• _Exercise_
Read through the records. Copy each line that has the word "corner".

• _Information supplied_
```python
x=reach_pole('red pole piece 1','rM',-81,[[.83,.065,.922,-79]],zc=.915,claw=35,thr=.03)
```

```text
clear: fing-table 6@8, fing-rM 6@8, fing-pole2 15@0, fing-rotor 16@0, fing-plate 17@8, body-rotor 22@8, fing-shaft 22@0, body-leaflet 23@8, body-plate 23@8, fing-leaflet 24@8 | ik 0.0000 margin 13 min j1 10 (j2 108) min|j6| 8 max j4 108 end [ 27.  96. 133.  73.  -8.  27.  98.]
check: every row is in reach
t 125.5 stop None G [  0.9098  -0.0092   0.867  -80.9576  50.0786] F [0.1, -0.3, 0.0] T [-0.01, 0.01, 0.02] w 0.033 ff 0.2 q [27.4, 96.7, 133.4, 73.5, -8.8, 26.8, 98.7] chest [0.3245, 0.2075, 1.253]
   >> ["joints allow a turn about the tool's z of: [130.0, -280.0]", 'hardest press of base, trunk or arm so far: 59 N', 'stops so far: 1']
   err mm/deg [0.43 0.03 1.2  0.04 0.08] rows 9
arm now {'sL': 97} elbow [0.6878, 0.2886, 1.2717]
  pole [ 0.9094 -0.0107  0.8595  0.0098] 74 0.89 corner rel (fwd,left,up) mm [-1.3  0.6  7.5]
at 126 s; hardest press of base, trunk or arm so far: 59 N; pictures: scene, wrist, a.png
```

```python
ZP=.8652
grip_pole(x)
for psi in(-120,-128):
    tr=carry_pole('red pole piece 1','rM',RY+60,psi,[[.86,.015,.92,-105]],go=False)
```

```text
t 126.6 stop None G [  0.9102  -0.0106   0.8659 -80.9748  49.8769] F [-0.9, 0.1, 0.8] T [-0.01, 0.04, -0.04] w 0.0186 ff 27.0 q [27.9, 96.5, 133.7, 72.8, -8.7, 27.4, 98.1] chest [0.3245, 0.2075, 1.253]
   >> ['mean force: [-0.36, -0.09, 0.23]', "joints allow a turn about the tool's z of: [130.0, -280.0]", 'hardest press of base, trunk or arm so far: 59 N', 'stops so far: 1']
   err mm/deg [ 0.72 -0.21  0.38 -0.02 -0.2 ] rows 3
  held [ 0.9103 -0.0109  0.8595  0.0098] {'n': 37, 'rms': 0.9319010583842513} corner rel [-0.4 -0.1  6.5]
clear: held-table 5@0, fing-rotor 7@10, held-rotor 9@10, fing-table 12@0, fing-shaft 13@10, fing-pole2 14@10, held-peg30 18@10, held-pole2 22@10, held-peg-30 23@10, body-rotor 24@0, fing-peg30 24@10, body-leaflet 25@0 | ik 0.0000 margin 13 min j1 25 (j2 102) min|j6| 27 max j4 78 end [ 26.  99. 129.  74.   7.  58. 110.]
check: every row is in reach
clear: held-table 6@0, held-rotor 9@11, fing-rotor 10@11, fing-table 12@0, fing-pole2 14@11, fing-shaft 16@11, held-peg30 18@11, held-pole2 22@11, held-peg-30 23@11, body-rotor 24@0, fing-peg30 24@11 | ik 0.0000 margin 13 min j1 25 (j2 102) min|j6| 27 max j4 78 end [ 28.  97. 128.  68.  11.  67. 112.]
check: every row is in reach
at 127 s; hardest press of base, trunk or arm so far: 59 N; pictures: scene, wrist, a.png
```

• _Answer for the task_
  pole [ 0.9094 -0.0107  0.8595  0.0098] 74 0.89 corner rel (fwd,left,up) mm [-1.3  0.6  7.5]
  held [ 0.9103 -0.0109  0.8595  0.0098] {'n': 37, 'rms': 0.9319010583842513} corner rel [-0.4 -0.1  6.5]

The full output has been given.